The artistic panel for the auditions have included figures from the Irish classical music community, including Ioana Petcu-Colan, Katherine Hunka, Lisa Dowdall, Cian Ó Dúill, Aisling Drury Byrne and Ailbhe McDonagh. The fund collaborates with the National Concert Hall in Dublin for its live auditions.

== Impact and recipients ==
Since its founding, MIFI has loaned instruments to over 100 students for their education in Ireland and abroad.
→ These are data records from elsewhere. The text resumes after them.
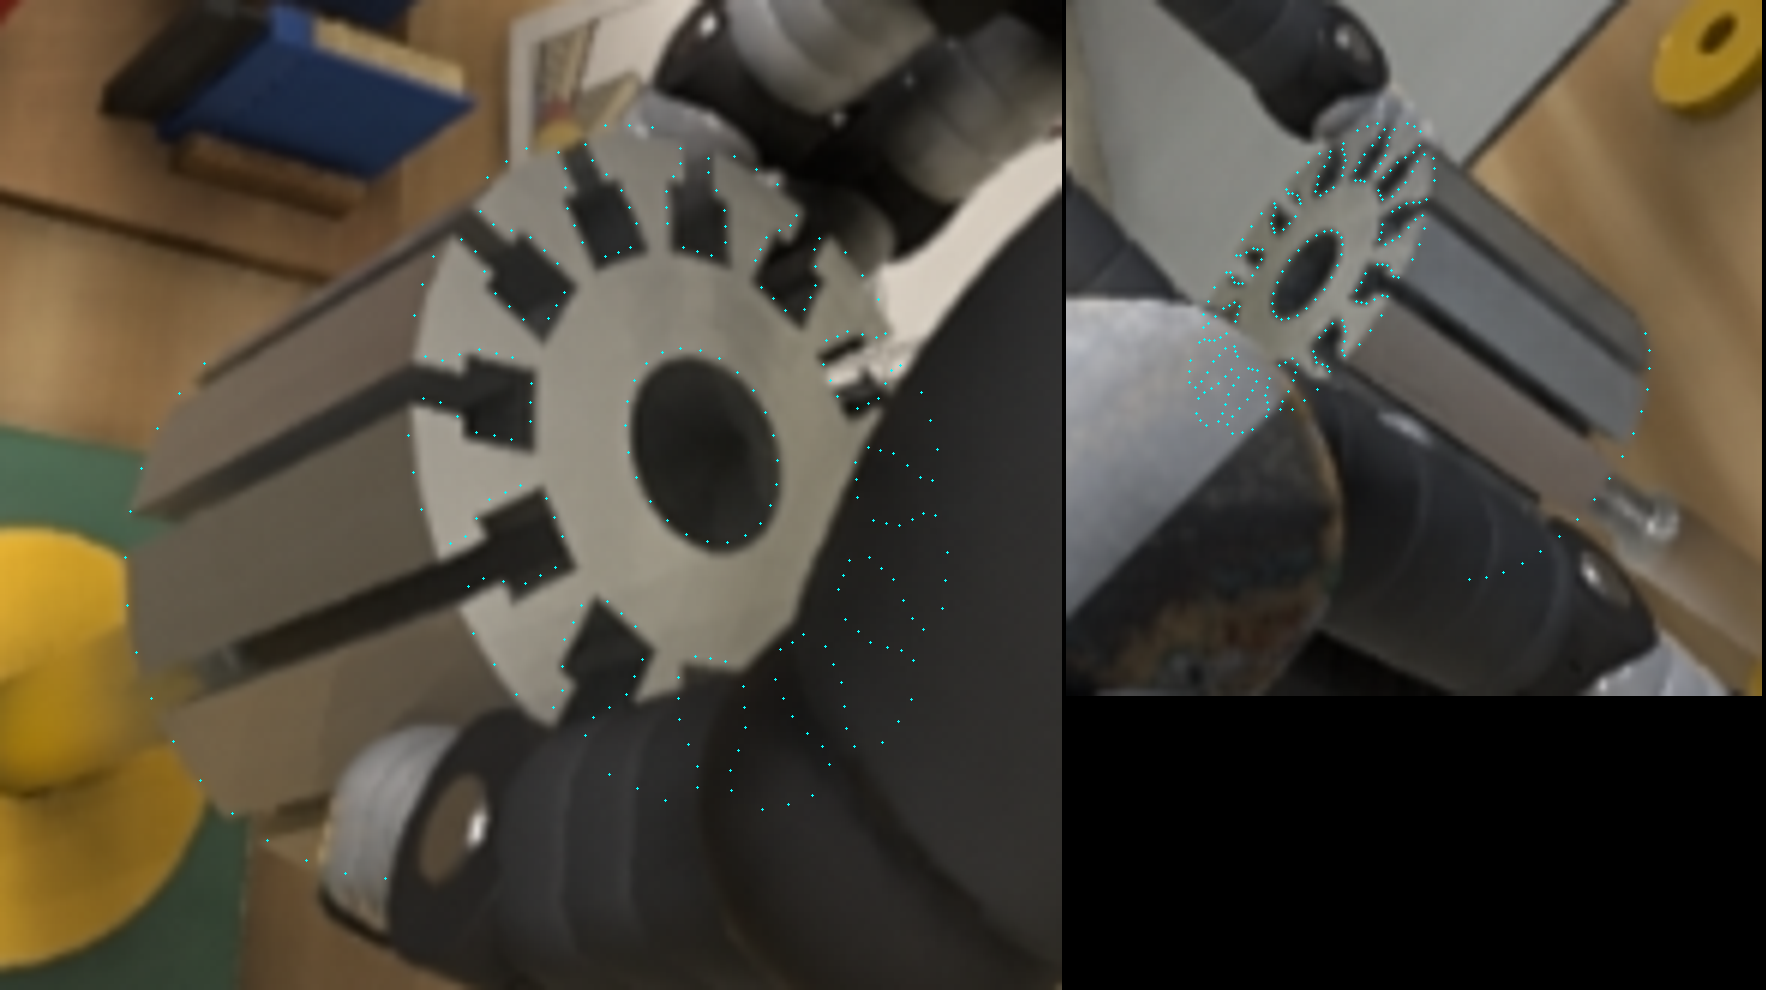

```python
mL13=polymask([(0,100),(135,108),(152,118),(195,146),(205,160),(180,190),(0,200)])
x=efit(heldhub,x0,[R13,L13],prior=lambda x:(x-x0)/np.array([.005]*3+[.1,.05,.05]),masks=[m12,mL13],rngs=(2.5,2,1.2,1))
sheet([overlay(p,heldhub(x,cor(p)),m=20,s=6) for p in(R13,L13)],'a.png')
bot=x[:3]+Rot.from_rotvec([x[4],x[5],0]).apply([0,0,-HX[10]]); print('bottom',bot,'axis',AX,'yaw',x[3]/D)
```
According to longitudinal data published in the musical press, out of 91 documented long-term recipients under three-year contracts, 84 percent transitioned into careers as professional orchestral musicians, soloists, chamber musicians, or pedagogues.

Recipients of MIFI instrument recipients (1998–2014)
| Recipient | Primary instrument | Initial allocation | Subsequent allocations | Professional profile |
|---|---|---|---|---|
| Michelle Fleming | Violin | July 1998 | — | Member of the Carducci Quartet |
| Ailbhe McDonagh | Cello | August 1998 | — | Professor of Cello at the Royal Irish Academy of Music, composer |
| Ruth Gibson | Viola | October 1999 | — | Professor and chamber musician |
| Brian O'Kane | Cello | September 2001 | — | Solo cellist and lecturer |
| David Tobin | Violin | September 2006 | July 2010 | Guest concertmaster |
| Patrick Rafter | Violin | September 2006 | — | International soloist and conductor |
| Neasa Ni Bhriain | Viola | June 2007 | — | Solo violist in European ensembles |
| Siobhan Doyle | Violin | July 2010 | — | Member of German string ensembles |
| Fiachra de Hora | Viola | October 2010 | November 2013 | Solo violist |
| Abigail McDonagh | Violin | October 2012 | — | Soloist and chamber performer |
| Patrick Moriarty | String / Cello | August 2011 | — | Orchestral leader |

== Comparison with state support ==
Within Irish cultural policy, MIFI's operational model contrasts with public funding channels, primarily the Music Capital Scheme managed by Music Network and funded by the Department of Tourism, Culture, Arts, Gaeltacht, Sport and Media.

Operational comparison
| Feature | Music Instrument Fund of Ireland (MIFI) | Music Capital Scheme (Awards 2 & 3) |
|---|---|---|
| Funding model | 100% interest-free, long-term physical loan with an annual contribution towards insurance and general inspection on a sliding scale of about 2% of the value of the instrument. | Co-funding mechanism; the public grant covers up to 75% of costs, requiring the applicant to provide 25% independently. |
| Age focus | Exclusively restricted to young talents and students aged 12 to 25. | Open to all performers over the age of 18, with no upper age limit. |
| Genre focus | Exclusively classical string instruments (violin, viola, cello). | All musical genres, including traditional Irish music, jazz, rock and electronic music. |
| Requirements | Regular progress assessments via mandatory auditions every three years. | Administrative compliance, including tax clearance certification for amounts exceeding €10,000. |
| Evaluation focus | Technical and acoustic compatibility between the musician and the selected instrument. | Past professional track record (50%), demonstrated equipment need (25%) and public performance plans (25%). |

While the state-backed Music Capital Scheme supports broader infrastructure across genres, its co-funding requirement can present financial challenges for student musicians seeking upper-tier historic instruments. MIFI acts as a targeted mechanism by absorbing the capital risk and acquisition costs of historical instruments for classical string players during training phases.